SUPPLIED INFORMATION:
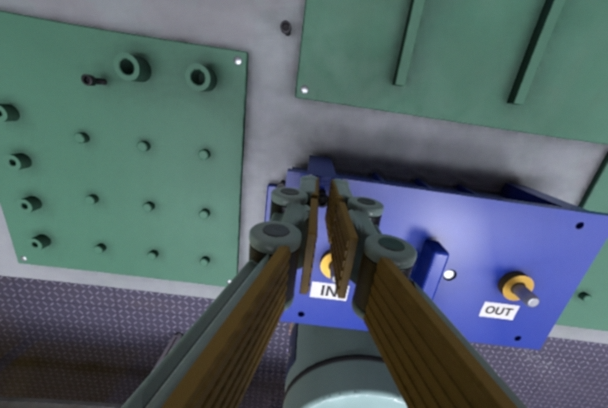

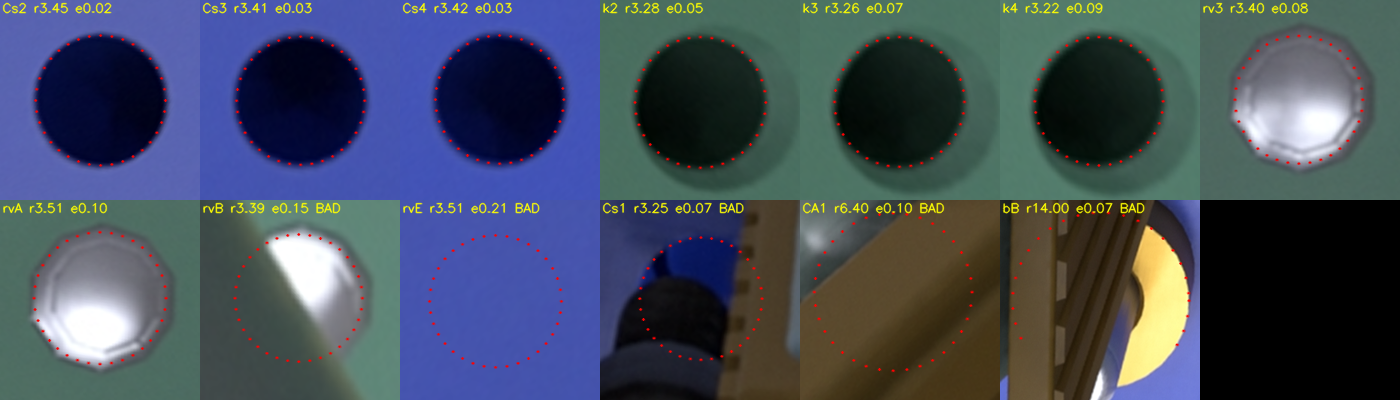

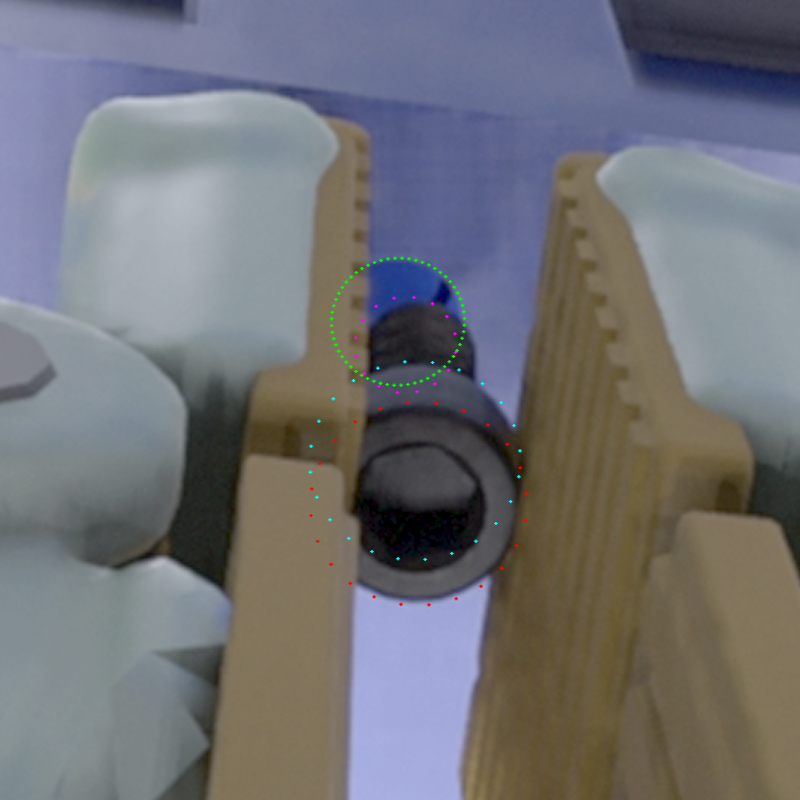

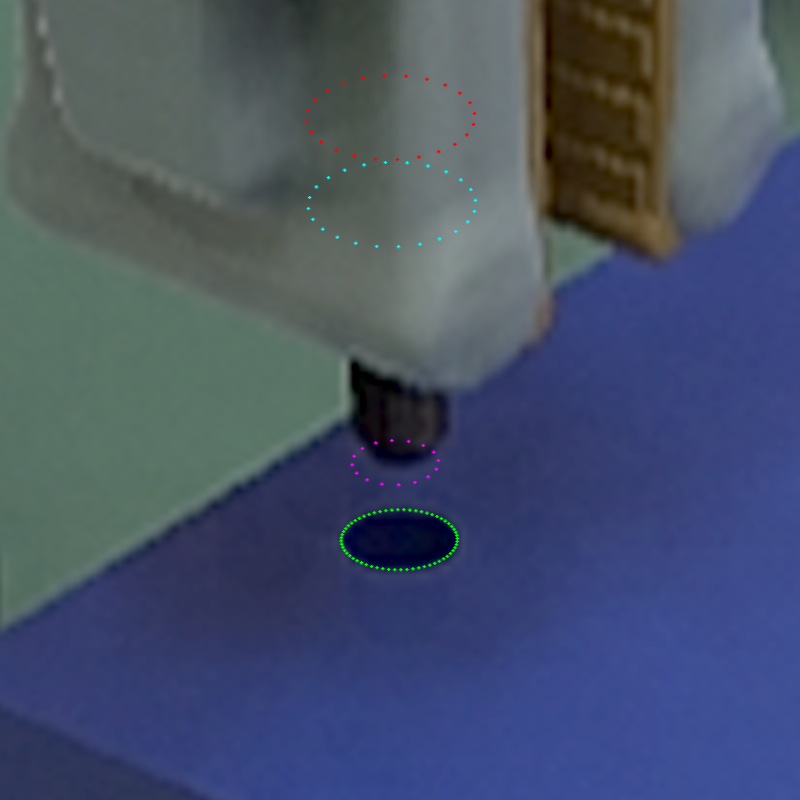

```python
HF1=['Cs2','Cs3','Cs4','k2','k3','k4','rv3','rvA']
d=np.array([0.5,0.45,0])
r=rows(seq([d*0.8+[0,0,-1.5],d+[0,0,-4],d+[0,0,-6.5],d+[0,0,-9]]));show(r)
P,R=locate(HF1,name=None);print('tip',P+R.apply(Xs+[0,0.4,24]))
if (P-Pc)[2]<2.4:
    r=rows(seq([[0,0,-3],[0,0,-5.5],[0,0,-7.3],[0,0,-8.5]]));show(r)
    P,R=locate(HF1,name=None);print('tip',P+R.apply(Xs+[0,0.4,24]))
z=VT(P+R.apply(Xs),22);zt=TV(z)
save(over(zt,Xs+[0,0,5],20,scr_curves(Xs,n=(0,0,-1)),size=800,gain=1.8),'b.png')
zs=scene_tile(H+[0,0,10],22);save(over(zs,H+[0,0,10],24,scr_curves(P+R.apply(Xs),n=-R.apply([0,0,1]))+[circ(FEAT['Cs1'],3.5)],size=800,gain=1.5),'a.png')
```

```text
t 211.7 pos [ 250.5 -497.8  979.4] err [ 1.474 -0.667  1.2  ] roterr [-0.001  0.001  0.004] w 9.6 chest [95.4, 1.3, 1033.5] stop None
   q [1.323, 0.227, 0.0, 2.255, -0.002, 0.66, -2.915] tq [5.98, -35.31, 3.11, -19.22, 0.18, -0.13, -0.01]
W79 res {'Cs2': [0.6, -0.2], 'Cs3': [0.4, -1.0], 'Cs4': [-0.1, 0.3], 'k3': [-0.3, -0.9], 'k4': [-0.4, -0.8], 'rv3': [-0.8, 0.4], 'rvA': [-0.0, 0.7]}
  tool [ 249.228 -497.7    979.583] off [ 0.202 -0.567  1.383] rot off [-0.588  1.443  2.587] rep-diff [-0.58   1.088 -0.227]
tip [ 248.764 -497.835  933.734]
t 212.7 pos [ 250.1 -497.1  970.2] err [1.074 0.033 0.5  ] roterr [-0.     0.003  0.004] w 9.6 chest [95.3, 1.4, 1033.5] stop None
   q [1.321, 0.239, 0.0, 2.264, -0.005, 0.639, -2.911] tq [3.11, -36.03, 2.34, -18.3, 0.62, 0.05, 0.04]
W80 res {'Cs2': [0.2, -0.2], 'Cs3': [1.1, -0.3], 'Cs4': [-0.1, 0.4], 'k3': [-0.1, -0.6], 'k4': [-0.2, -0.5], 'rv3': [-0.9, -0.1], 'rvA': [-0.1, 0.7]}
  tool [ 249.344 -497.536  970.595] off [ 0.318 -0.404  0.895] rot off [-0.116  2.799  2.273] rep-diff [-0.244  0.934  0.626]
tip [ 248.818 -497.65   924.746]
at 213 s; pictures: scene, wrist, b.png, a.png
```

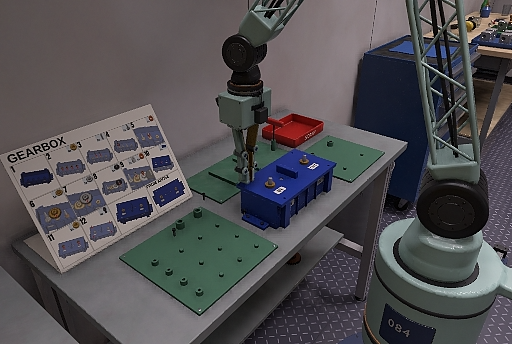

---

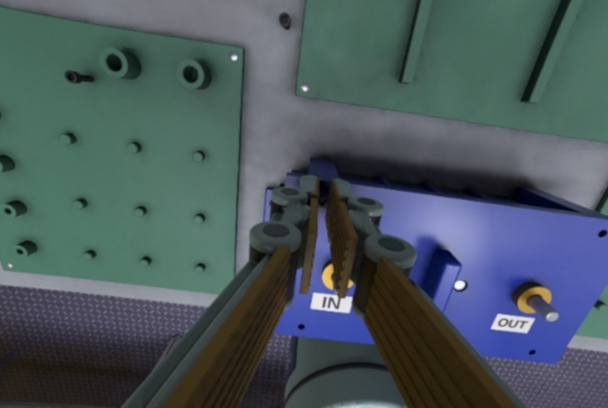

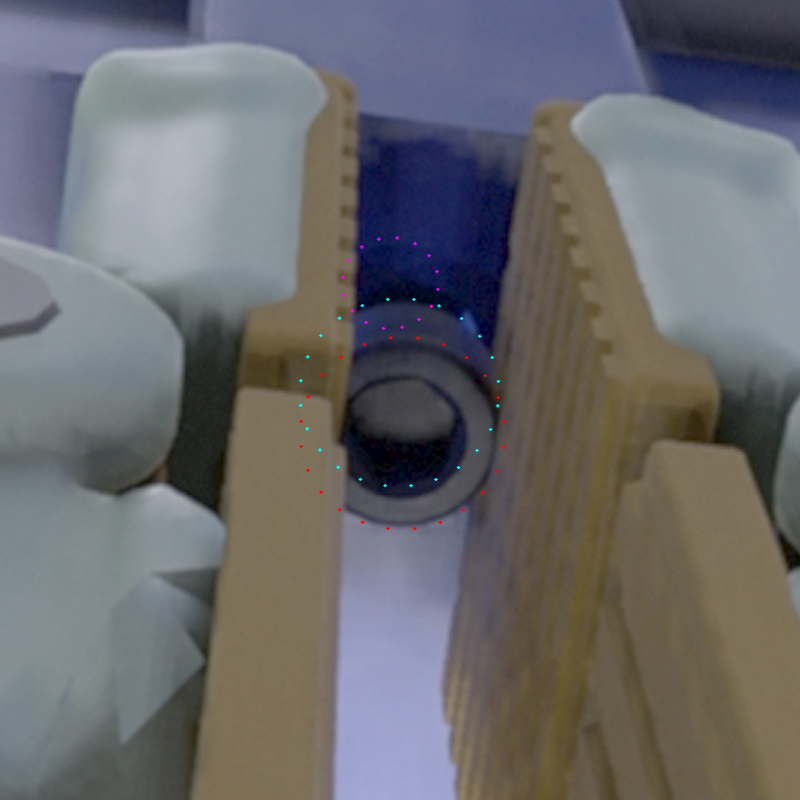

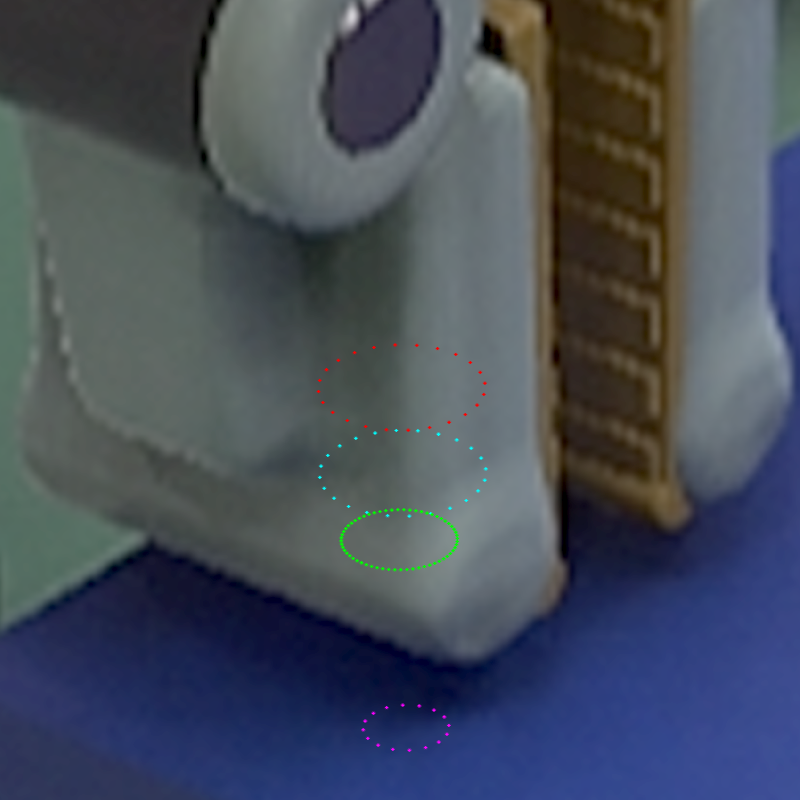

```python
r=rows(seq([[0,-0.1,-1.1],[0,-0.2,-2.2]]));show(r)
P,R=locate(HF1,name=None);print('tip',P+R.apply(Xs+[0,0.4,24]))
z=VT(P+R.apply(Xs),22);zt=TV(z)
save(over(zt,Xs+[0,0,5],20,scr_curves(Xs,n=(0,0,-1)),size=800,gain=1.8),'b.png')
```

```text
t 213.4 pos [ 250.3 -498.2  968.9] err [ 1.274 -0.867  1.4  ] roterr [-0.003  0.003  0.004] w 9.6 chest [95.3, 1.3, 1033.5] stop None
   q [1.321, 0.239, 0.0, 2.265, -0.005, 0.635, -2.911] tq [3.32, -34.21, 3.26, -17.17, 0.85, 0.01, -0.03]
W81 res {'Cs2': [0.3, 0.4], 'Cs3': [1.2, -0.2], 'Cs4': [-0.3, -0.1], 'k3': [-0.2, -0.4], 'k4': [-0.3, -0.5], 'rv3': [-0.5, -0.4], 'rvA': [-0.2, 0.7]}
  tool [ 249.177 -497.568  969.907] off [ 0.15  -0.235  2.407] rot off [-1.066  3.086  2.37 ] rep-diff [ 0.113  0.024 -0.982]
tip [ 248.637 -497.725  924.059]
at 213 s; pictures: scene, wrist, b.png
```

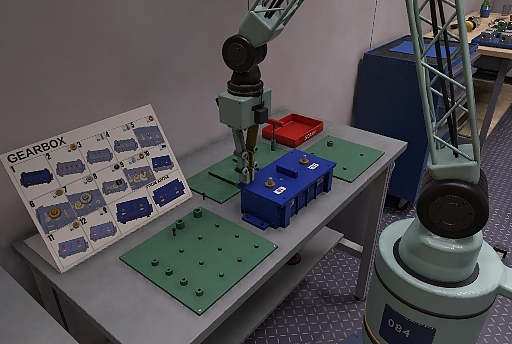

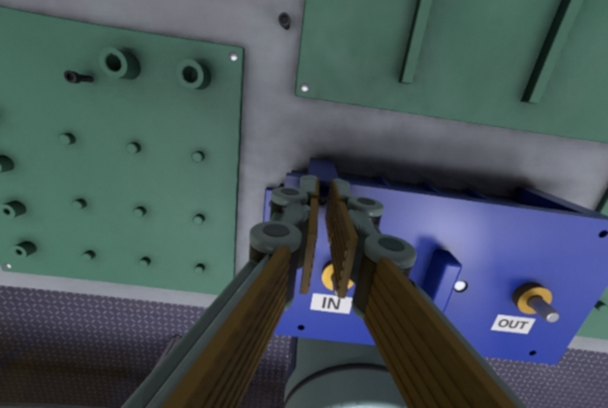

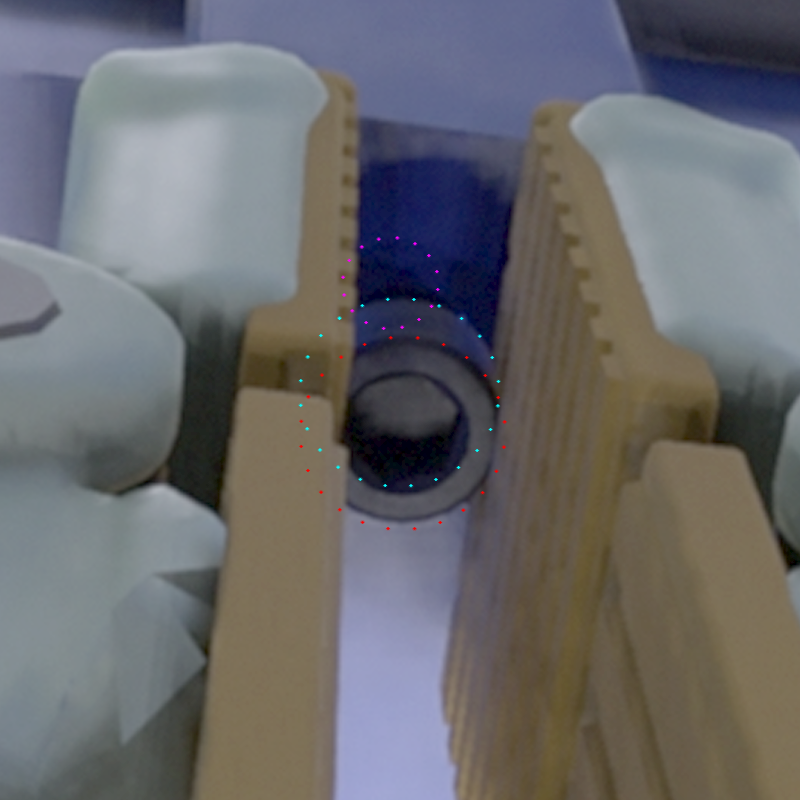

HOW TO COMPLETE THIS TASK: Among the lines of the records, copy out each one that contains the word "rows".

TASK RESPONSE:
r=rows(seq([d*0.8+[0,0,-1.5],d+[0,0,-4],d+[0,0,-6.5],d+[0,0,-9]]));show(r)
    r=rows(seq([[0,0,-3],[0,0,-5.5],[0,0,-7.3],[0,0,-8.5]]));show(r)
r=rows(seq([[0,-0.1,-1.1],[0,-0.2,-2.2]]));show(r)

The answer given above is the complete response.